Inwiefern spielte die Eintreibung von Steuern eine Rolle?
Das war ein sehr wichtiges Element bis in die jüngste Geschichte. Ich erinnere mich noch gut, als 1985 die Jenischen zum ersten Mal demonstrierten, so ähnlich wie diesen Frühling in Bern. Wir besetzten neben dem Verkehrshaus in Luzern einen Platz. Wir sassen als Vertreter der Jenischen mit den Regierungsräten an einem Tisch und verhandelten. Damals stellte jeder Kanton eigene Hausierpatente aus, die teilweise exorbitant teuer waren – mehrere hundert Franken pro Monat. Wir fragten den Regierungsrat, warum das Patent in Luzern ebenfalls teuer sei. Er sagte: «Eure Vorfahren zahlten keine Steuern, und auf diesem Weg trieben wir Geld ein.» Worauf wir antworteten, dass dies vor 100 Jahren so gewesen sei und wir heute als Selbständigerwerbende Steuern zahlen würden. Das teure Patent belaste uns doppelt. Da lächelte der Regierungsrat und meinte: «Haben Sie schon einmal erlebt, dass der Staat eine Einnahmequelle freiwillig aufgibt?»

In der Stiftung «Zukunft Schweizer Fahrende» bestimmen Sie mit. In einer Welt, wo alle miteinander vernetzt sind und wo Unternehmen von den Mitarbeitenden Mobilität fordern: Wie sehen Sie die Zukunft der «Fahrenden»?
Hier in Basel kommt bei Novartis alle zwei Wochen eine neue Gruppe Inder an. Die Mitarbeiter, die ersetzt werden, ziehen weiter. Diese «Büronomaden» sind die mobilsten Nomaden heutzutage. Wir Jenischen machen Geschäfte übers Internet und sind immer up to date.
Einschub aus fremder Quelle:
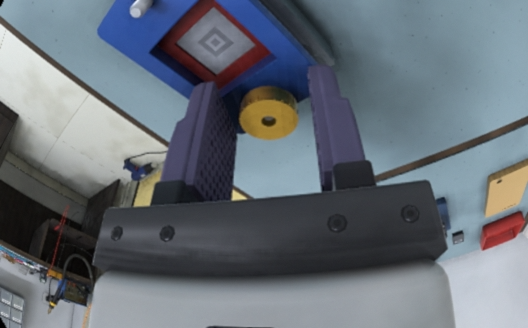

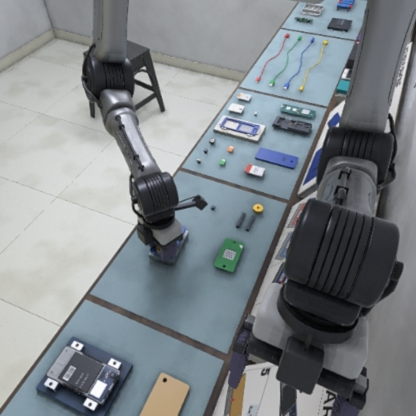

Die fahrenden Jenischen surfen Tag und Nacht im Internet dank Mobilfunknetz. Kamen die Jenischen zum Schluss, dass eine Technologie für sie sinnvoll sei, dann übernahmen sie diese, etwa bei der Erfindung des Autos oder des Mobiltelefons. Erleichtern neue Technologien uns den Alltag, dann gehören wir zu den Ersten, die diese nutzen. Jenische werden auch in 50 und 100 Jahren noch ihre Kultur leben und, überlebensfähig wie sie sind, sich auch an die neue Zeit anpassen. 

Venanz Nobel,
58, ist ein jenischer Journalist und Historiker und publizierte zur Geschichte der Jenischen. Er machte eine Lehre als Kaufmann. Auf Reisen hausierte er jeweils als Scherenschleifer, handelte mit Altmetall und führte die Buchhaltung kleiner Gewerbebetriebe. Zudem verkaufte er Antiquitäten übers Internet. Venanz Nobel lebt zurzeit in einer Wohnung und arbeitet freiberuflich als Buchhalter in Basel. Er ist Vizepräsident des Vereins «schäft qwant», der die Zusammenarbeit der jenischen Organisationen über die Landesgrenzen hinaus fördert. Er ist zudem Stiftungsrat in der vom Bund gegründeten Organisation «Zukunft Schweizer Fahrende».